Exploring the mechanism of bone marrow mesenchymal stromal cell exosomes in respiratory syncytial virus infection based on miRNA sequencing

Abstract

The role of Bone marrow mesenchymal stem cells (BMSCs) and their exosomes in regulating the host response to viral infections has garnered significant attention, yet research on their specific mechanisms in response to respiratory syncytial virus (RSV) infection remains limited. This study analyzes changes in cytokine levels and exosomal miRNA expression profiles in BMSCs supernatants following RSV infection. The findings reveal that RSV infection leads to a significant decrease in IL-4 levels in BMSCs supernatants, alongside notable increases in IL-6, IL-12, and IFN-γ levels. Additionally, expressions of RSV F protein, G protein, and N gene were detected in the exosomes. Further in vivo experiments demonstrated that exosomes from RSV-treated BMSCs significantly enhanced the inflammatory response in RSV-infected mice, indicated by elevated serum inflammatory cytokines, lung dysfunction, airway inflammation, and increased mucus secretion. In contrast, exosomes from untreated BMSCs showed minimal effects on airway inflammation and damage in infected mice. miRNA sequencing analysis of the exosomes identified differential miRNAs enriched in multiple key signaling pathways, suggesting that RSV infection alters the functional characteristics of BMSCs exosomes, shifting their role from anti-inflammatory and repair mechanisms to a pro-inflammatory function. This transformation may be mediated by changes in the miRNA expression profile.

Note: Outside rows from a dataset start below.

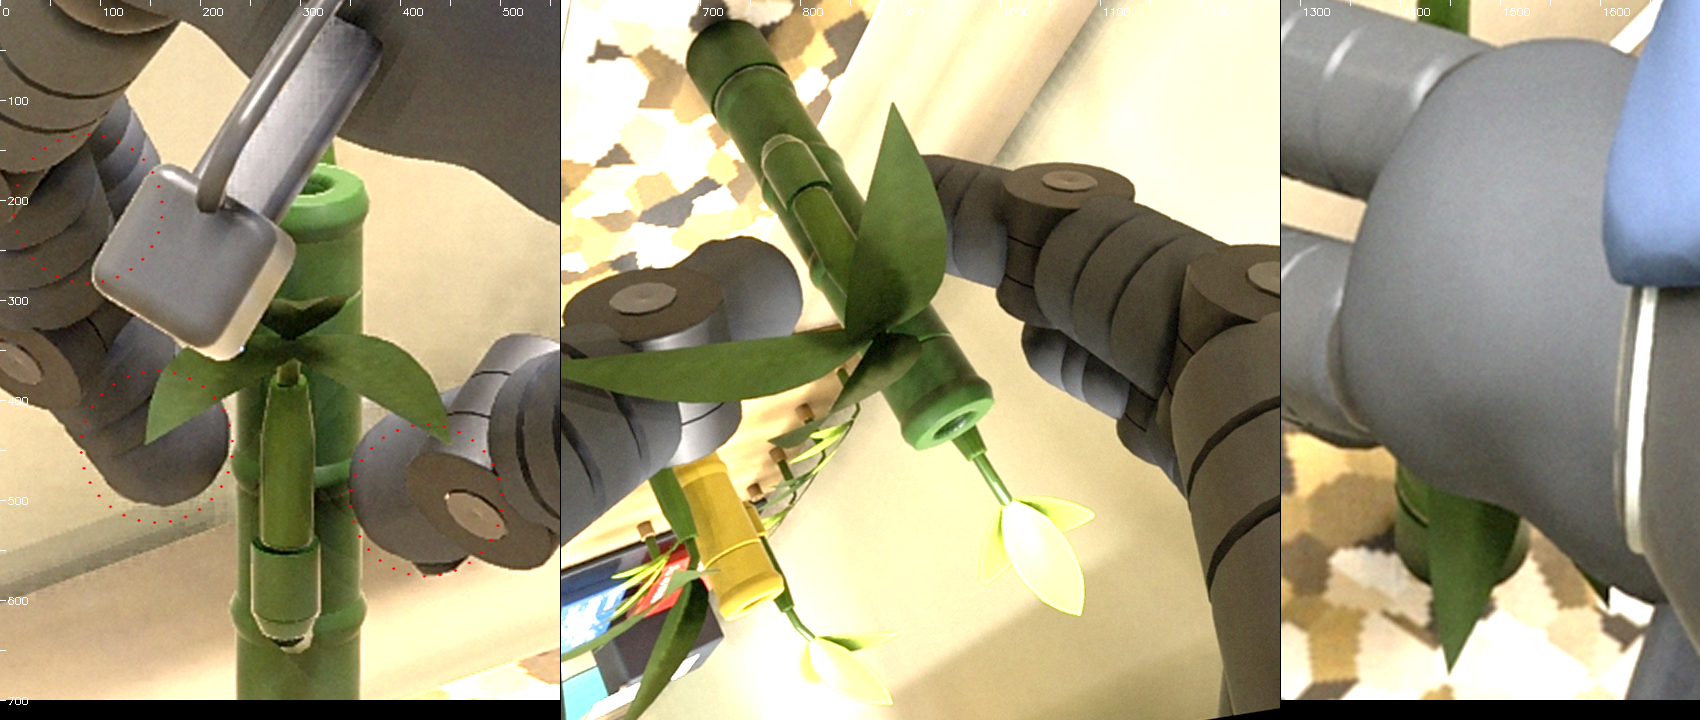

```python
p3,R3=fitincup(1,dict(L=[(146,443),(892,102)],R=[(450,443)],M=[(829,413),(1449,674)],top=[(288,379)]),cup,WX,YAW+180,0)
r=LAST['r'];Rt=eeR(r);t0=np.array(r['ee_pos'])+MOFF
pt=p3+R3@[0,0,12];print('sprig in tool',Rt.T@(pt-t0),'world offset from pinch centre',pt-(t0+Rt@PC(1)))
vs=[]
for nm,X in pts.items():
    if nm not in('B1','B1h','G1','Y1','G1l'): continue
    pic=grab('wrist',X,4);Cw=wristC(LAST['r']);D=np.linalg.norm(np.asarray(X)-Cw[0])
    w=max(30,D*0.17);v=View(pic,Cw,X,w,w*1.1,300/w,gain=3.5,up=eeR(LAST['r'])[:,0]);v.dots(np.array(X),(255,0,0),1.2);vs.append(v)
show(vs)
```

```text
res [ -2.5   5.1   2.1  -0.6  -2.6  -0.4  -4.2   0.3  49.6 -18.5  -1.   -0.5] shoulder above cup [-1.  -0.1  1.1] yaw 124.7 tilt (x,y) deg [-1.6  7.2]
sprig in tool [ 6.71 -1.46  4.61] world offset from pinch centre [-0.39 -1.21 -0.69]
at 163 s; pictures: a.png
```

Keywords: Exosomes; High-throughput sequencing; Mesenchymal stem cells; Respiratory syncytial virus infection; miRNA.

Fig. 1

Identification of BMSCs and their exosomes. (A) Expression of surface markers in BMSCs; more than 95% of the cells were negative for CD34, and 90% of the cells were positive for CD90 and CD44, consistent with the characteristics of BMSCs. (B) Photo of exosomes for TEM, shown as classic tea holder; scale bar is 200 nm. The particle size range of both groups was within 150 nm. (C) The expression of exosomal marker proteins in BMSCs-Exo-RSV and BMSCs-Exo was consistent with that of exosome surface proteins, and both CD81 and CD63 proteins were positive. Negative for Calnexin.

Fig. 2

Effect of RSV on supernatant and exosomes of BMSCs in vitro. (A) BMSCs supernatant concentration of interleukin (IL)-4, IL-6, IL-12, and interferonγ (IFN-γ). Control is the supernatant of blank BMSCs and Model is the supernatant of BMSCs after RSV intervention. (B) Expression of F protein, G protein, and N genes in exosomes. The internal reference gene was M-GAPDH, and the sequence and expression are shown in the supplementary file.

Fig. 3

Detection of differential let-7i-5p and let-7a-5p expression in exosomes and tracheal tissues by RT-PCR, **P < 0.01, *P < 0.05.

Fig. 4

GO enrichment analysis of differential genes between BMSCs-Exo-RSV and BMSCs-Exo. (The Y-axis in the graph is the negative logarithm of p-value, and the higher the height of the bar graph, the smaller the corresponding p-value. Different colour distributions correspond to BP, CC, and MF.)

Fig. 5

Top 30 most significantly up-regulated enriched KEGG signalling pathways between BMSCs-Exo-RSV and BMSCs-Exo. (KEGG bubble chart is depicted, where the X-axis represents the enrichment degree, and the Y-axis denotes the enriched pathways. Larger dots on the graph indicate a higher number of genes in each pathway, with the colour of the bubbles transitioning from purple to blue, green, and finally red. A smaller enrichment p-value indicates greater significance.)

Fig. 6

Impact of exosome nasal drop on lung function, serum inflammatory factor expression, airway inflammation infiltration, and collagen deposition in mice. (A) The values of lung function indicators CDYN, PEF, FVC, and RL in each group of mice. (B) The concentration of serum IL-4, IL-6, IL-12, and IFN-γ in each group of mice. (C) HE staining and (D) Masson’s trichrome staining of each group of mice, all groups were observed at 200 × . N = 6, **P < 0.01, *P < 0.05.